500 ve Sanayimiz
- 02.06.2021
- Arşiv
53’üncü yaşını dolduran, ekonomi tarihimizin bilgi hazinesi “İSO-Türkiye’nin 500 Büyük Sanayi Kuruluşu Araştırması”nın 2020 yılı sonuçlarını kamuoyu ile paylaşmanın gururunu bir kez daha yaşadık.
Her şeyden önce pandemi nedeniyle geçen yıl olumsuz etkilenen ve temmuz ayına ötelemek zorunda kaldığımız açıklama takvimimizi yine erkene çekmeyi başardık. Üstelik bu yıl İSO 500’ü, 26 Mayıs’ta açıklayarak araştırmayı şimdiye kadarki en erken tarihte açıklama başarısını gösterdik. Bilgiye erken ulaşmanın bu kadar önemli olduğu bir çağda, bu başarıyı önemsememiz gerektiğini düşünüyorum.

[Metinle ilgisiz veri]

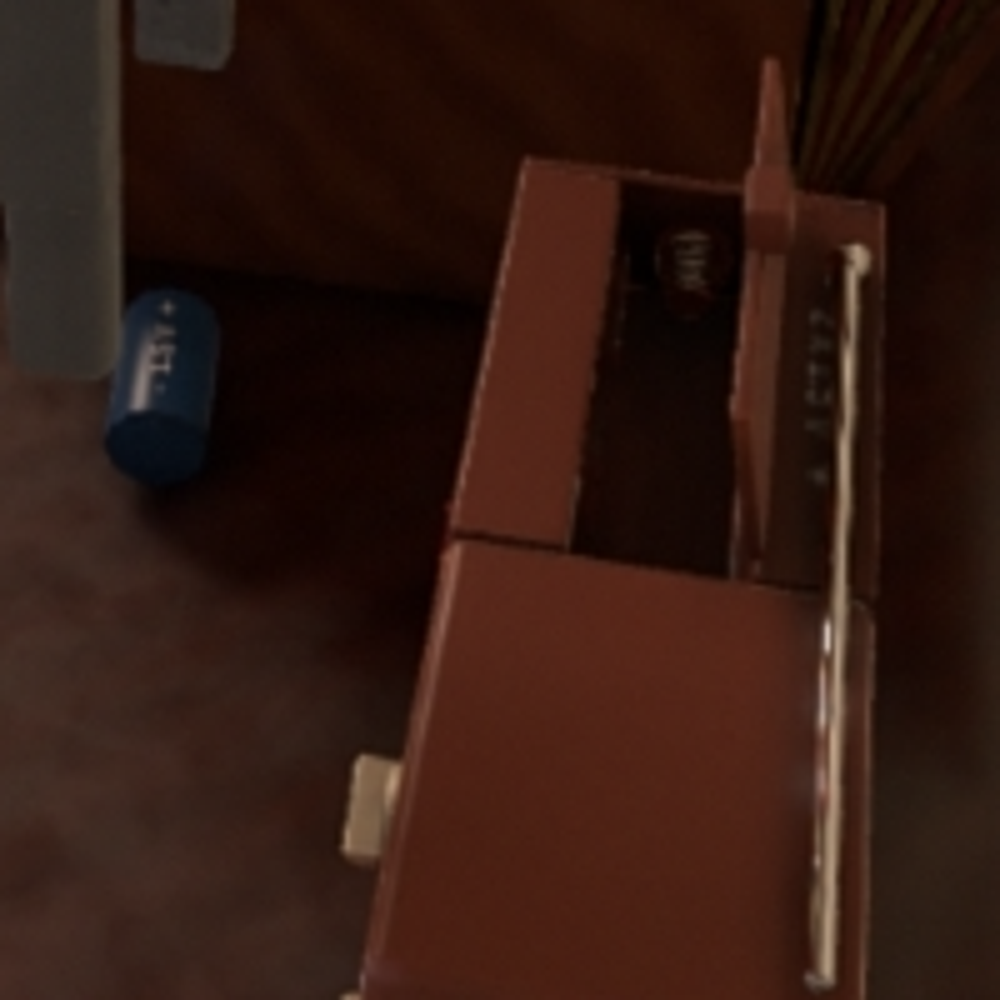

Geniş katılımlı bir basın toplantısında kamuoyu ile paylaştığımız ve mayıs meclisimizde de ana gündem maddemiz olarak ele aldığımız İSO 500’ün çizdiği resmi genel olarak inceleyecek olursak, en önemli bulgulardan birinin salgının etkisiyle satış performansında yaşanan yavaşlama olduğunu söyleyebiliriz. Büyük bölümü ihracatçılardan oluşan İSO 500, özellikle yüzde 13’e yakın ihracat kaybı nedeniyle 2020’de üretimden satışlarını reel olarak binde 6 gibi çok az bir oranda artırabildi.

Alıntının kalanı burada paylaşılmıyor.